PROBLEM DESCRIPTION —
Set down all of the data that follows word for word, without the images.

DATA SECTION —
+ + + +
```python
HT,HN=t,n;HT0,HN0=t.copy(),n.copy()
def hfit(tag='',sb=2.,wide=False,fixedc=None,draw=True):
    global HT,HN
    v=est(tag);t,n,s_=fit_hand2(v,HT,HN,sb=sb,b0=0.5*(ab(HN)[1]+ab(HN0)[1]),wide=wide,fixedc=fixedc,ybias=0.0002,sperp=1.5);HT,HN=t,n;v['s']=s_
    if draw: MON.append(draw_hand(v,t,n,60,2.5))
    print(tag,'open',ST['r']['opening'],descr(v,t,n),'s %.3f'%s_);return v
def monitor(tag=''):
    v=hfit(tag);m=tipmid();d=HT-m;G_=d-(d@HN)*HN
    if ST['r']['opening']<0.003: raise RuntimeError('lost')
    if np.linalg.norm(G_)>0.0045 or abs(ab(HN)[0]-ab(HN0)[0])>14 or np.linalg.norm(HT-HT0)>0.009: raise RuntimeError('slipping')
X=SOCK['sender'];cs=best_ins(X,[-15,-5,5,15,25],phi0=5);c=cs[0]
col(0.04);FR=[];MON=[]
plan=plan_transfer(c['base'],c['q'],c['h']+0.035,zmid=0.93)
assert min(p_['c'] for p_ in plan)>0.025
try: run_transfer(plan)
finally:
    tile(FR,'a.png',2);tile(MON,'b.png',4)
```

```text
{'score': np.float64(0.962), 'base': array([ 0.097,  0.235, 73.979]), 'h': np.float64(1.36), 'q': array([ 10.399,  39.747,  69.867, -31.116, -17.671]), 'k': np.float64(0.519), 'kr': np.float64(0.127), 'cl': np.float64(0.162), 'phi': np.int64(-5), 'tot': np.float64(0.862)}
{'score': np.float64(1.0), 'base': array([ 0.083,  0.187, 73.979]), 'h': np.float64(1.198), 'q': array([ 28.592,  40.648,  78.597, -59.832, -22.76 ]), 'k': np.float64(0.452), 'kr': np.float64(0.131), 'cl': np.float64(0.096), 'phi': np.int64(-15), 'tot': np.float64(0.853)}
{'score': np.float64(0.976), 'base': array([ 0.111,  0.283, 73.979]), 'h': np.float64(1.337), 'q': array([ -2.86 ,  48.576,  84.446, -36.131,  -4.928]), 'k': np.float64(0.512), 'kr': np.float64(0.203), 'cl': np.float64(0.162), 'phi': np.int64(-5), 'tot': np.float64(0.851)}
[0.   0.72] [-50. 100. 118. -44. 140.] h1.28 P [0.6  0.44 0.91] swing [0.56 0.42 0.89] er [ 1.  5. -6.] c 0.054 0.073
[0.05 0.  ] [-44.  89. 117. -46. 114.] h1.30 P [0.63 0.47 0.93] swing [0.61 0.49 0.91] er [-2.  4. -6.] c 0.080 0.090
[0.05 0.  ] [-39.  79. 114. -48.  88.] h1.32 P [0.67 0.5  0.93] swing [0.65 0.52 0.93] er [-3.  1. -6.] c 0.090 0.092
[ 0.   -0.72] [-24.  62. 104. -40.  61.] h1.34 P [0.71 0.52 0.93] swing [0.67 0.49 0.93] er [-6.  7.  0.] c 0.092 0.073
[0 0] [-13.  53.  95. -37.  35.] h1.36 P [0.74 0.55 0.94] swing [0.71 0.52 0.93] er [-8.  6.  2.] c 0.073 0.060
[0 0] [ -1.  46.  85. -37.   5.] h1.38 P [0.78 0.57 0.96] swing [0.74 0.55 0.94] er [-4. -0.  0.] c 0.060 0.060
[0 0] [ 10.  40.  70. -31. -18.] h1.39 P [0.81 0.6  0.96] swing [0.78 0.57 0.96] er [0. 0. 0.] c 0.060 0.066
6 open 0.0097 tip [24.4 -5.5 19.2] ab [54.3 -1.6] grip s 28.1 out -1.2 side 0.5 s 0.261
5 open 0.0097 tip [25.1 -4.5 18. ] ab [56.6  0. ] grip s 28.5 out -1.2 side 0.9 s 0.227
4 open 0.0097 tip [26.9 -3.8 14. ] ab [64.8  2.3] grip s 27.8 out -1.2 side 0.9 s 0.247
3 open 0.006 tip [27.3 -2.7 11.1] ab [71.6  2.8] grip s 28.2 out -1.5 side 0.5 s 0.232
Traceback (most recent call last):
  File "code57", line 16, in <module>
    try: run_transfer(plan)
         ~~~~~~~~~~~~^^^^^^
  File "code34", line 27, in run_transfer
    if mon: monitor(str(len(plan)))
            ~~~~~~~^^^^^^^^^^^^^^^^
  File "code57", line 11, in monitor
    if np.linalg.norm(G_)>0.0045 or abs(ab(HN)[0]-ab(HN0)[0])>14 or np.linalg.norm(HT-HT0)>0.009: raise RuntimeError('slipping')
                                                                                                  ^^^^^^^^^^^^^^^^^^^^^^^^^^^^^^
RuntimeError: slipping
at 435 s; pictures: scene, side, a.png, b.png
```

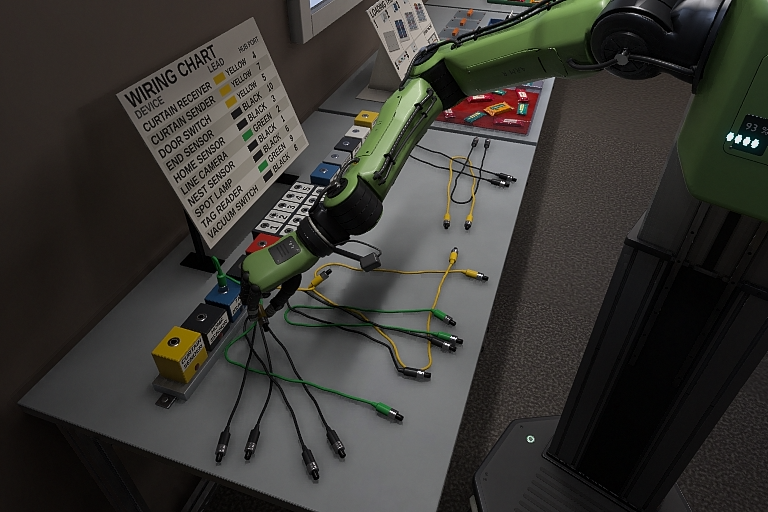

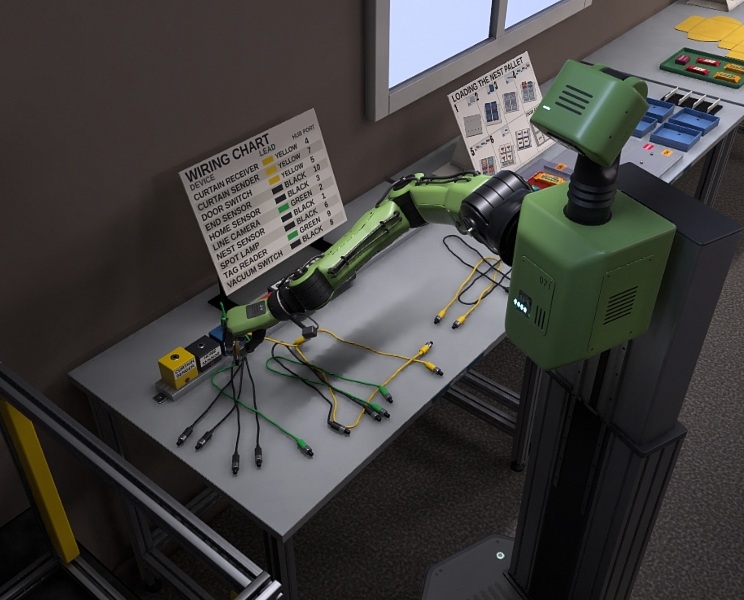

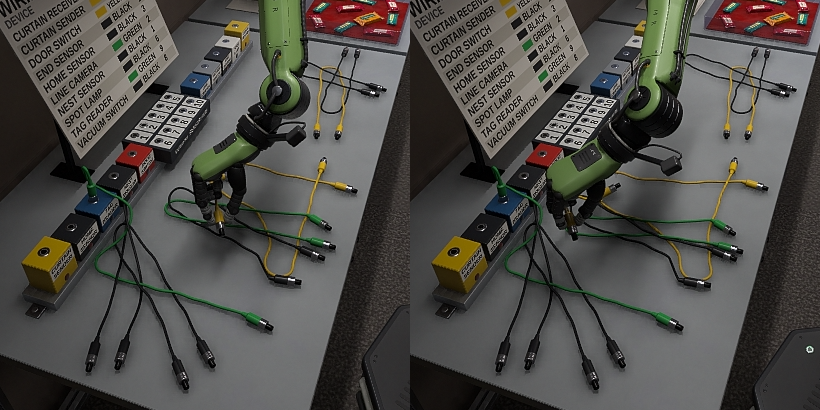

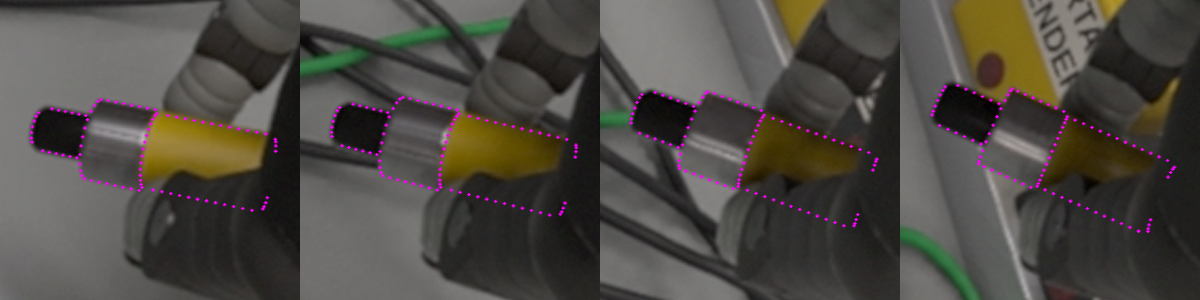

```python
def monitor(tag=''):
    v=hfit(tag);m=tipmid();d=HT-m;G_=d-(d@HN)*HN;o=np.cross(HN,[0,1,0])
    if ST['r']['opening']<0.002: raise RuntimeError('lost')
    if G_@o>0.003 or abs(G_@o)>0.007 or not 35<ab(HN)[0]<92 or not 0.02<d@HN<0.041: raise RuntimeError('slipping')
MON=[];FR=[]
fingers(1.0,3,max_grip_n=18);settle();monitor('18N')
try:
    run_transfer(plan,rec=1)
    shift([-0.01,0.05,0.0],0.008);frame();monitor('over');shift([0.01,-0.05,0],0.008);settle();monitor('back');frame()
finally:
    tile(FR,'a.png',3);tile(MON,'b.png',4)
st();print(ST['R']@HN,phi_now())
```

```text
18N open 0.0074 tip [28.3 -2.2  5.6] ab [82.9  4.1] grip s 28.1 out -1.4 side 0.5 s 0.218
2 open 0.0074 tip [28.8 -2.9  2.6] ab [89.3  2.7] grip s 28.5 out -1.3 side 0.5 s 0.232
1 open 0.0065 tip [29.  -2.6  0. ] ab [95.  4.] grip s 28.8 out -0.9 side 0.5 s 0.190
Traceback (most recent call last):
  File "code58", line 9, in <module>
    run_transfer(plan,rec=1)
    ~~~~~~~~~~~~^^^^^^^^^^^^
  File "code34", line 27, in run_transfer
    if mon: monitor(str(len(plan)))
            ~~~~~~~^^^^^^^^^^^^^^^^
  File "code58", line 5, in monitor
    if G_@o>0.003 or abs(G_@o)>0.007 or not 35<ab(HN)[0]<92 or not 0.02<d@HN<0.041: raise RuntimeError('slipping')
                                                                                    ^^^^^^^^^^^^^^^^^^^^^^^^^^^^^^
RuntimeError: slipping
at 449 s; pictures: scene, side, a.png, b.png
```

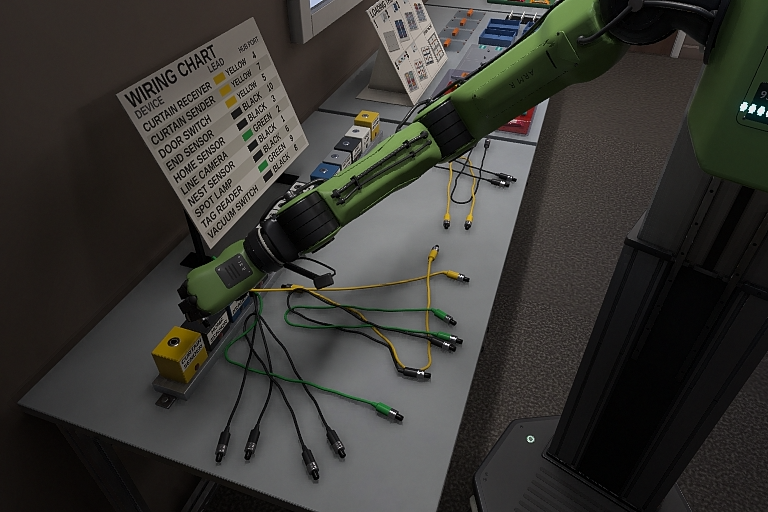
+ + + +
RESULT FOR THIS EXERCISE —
```python
HT,HN=t,n;HT0,HN0=t.copy(),n.copy()
def hfit(tag='',sb=2.,wide=False,fixedc=None,draw=True):
    global HT,HN
    v=est(tag);t,n,s_=fit_hand2(v,HT,HN,sb=sb,b0=0.5*(ab(HN)[1]+ab(HN0)[1]),wide=wide,fixedc=fixedc,ybias=0.0002,sperp=1.5);HT,HN=t,n;v['s']=s_
    if draw: MON.append(draw_hand(v,t,n,60,2.5))
    print(tag,'open',ST['r']['opening'],descr(v,t,n),'s %.3f'%s_);return v
def monitor(tag=''):
    v=hfit(tag);m=tipmid();d=HT-m;G_=d-(d@HN)*HN
    if ST['r']['opening']<0.003: raise RuntimeError('lost')
    if np.linalg.norm(G_)>0.0045 or abs(ab(HN)[0]-ab(HN0)[0])>14 or np.linalg.norm(HT-HT0)>0.009: raise RuntimeError('slipping')
X=SOCK['sender'];cs=best_ins(X,[-15,-5,5,15,25],phi0=5);c=cs[0]
col(0.04);FR=[];MON=[]
plan=plan_transfer(c['base'],c['q'],c['h']+0.035,zmid=0.93)
assert min(p_['c'] for p_ in plan)>0.025
try: run_transfer(plan)
finally:
    tile(FR,'a.png',2);tile(MON,'b.png',4)
```

```text
{'score': np.float64(0.962), 'base': array([ 0.097,  0.235, 73.979]), 'h': np.float64(1.36), 'q': array([ 10.399,  39.747,  69.867, -31.116, -17.671]), 'k': np.float64(0.519), 'kr': np.float64(0.127), 'cl': np.float64(0.162), 'phi': np.int64(-5), 'tot': np.float64(0.862)}
{'score': np.float64(1.0), 'base': array([ 0.083,  0.187, 73.979]), 'h': np.float64(1.198), 'q': array([ 28.592,  40.648,  78.597, -59.832, -22.76 ]), 'k': np.float64(0.452), 'kr': np.float64(0.131), 'cl': np.float64(0.096), 'phi': np.int64(-15), 'tot': np.float64(0.853)}
{'score': np.float64(0.976), 'base': array([ 0.111,  0.283, 73.979]), 'h': np.float64(1.337), 'q': array([ -2.86 ,  48.576,  84.446, -36.131,  -4.928]), 'k': np.float64(0.512), 'kr': np.float64(0.203), 'cl': np.float64(0.162), 'phi': np.int64(-5), 'tot': np.float64(0.851)}
[0.   0.72] [-50. 100. 118. -44. 140.] h1.28 P [0.6  0.44 0.91] swing [0.56 0.42 0.89] er [ 1.  5. -6.] c 0.054 0.073
[0.05 0.  ] [-44.  89. 117. -46. 114.] h1.30 P [0.63 0.47 0.93] swing [0.61 0.49 0.91] er [-2.  4. -6.] c 0.080 0.090
[0.05 0.  ] [-39.  79. 114. -48.  88.] h1.32 P [0.67 0.5  0.93] swing [0.65 0.52 0.93] er [-3.  1. -6.] c 0.090 0.092
[ 0.   -0.72] [-24.  62. 104. -40.  61.] h1.34 P [0.71 0.52 0.93] swing [0.67 0.49 0.93] er [-6.  7.  0.] c 0.092 0.073
[0 0] [-13.  53.  95. -37.  35.] h1.36 P [0.74 0.55 0.94] swing [0.71 0.52 0.93] er [-8.  6.  2.] c 0.073 0.060
[0 0] [ -1.  46.  85. -37.   5.] h1.38 P [0.78 0.57 0.96] swing [0.74 0.55 0.94] er [-4. -0.  0.] c 0.060 0.060
[0 0] [ 10.  40.  70. -31. -18.] h1.39 P [0.81 0.6  0.96] swing [0.78 0.57 0.96] er [0. 0. 0.] c 0.060 0.066
6 open 0.0097 tip [24.4 -5.5 19.2] ab [54.3 -1.6] grip s 28.1 out -1.2 side 0.5 s 0.261
5 open 0.0097 tip [25.1 -4.5 18. ] ab [56.6  0. ] grip s 28.5 out -1.2 side 0.9 s 0.227
4 open 0.0097 tip [26.9 -3.8 14. ] ab [64.8  2.3] grip s 27.8 out -1.2 side 0.9 s 0.247
3 open 0.006 tip [27.3 -2.7 11.1] ab [71.6  2.8] grip s 28.2 out -1.5 side 0.5 s 0.232
Traceback (most recent call last):
  File "code57", line 16, in <module>
    try: run_transfer(plan)
         ~~~~~~~~~~~~^^^^^^
  File "code34", line 27, in run_transfer
    if mon: monitor(str(len(plan)))
            ~~~~~~~^^^^^^^^^^^^^^^^
  File "code57", line 11, in monitor
    if np.linalg.norm(G_)>0.0045 or abs(ab(HN)[0]-ab(HN0)[0])>14 or np.linalg.norm(HT-HT0)>0.009: raise RuntimeError('slipping')
                                                                                                  ^^^^^^^^^^^^^^^^^^^^^^^^^^^^^^
RuntimeError: slipping
at 435 s; pictures: scene, side, a.png, b.png
```





```python
def monitor(tag=''):
    v=hfit(tag);m=tipmid();d=HT-m;G_=d-(d@HN)*HN;o=np.cross(HN,[0,1,0])
    if ST['r']['opening']<0.002: raise RuntimeError('lost')
    if G_@o>0.003 or abs(G_@o)>0.007 or not 35<ab(HN)[0]<92 or not 0.02<d@HN<0.041: raise RuntimeError('slipping')
MON=[];FR=[]
fingers(1.0,3,max_grip_n=18);settle();monitor('18N')
try:
    run_transfer(plan,rec=1)
    shift([-0.01,0.05,0.0],0.008);frame();monitor('over');shift([0.01,-0.05,0],0.008);settle();monitor('back');frame()
finally:
    tile(FR,'a.png',3);tile(MON,'b.png',4)
st();print(ST['R']@HN,phi_now())
```

```text
18N open 0.0074 tip [28.3 -2.2  5.6] ab [82.9  4.1] grip s 28.1 out -1.4 side 0.5 s 0.218
2 open 0.0074 tip [28.8 -2.9  2.6] ab [89.3  2.7] grip s 28.5 out -1.3 side 0.5 s 0.232
1 open 0.0065 tip [29.  -2.6  0. ] ab [95.  4.] grip s 28.8 out -0.9 side 0.5 s 0.190
Traceback (most recent call last):
  File "code58", line 9, in <module>
    run_transfer(plan,rec=1)
    ~~~~~~~~~~~~^^^^^^^^^^^^
  File "code34", line 27, in run_transfer
    if mon: monitor(str(len(plan)))
            ~~~~~~~^^^^^^^^^^^^^^^^
  File "code58", line 5, in monitor
    if G_@o>0.003 or abs(G_@o)>0.007 or not 35<ab(HN)[0]<92 or not 0.02<d@HN<0.041: raise RuntimeError('slipping')
                                                                                    ^^^^^^^^^^^^^^^^^^^^^^^^^^^^^^
RuntimeError: slipping
at 449 s; pictures: scene, side, a.png, b.png
```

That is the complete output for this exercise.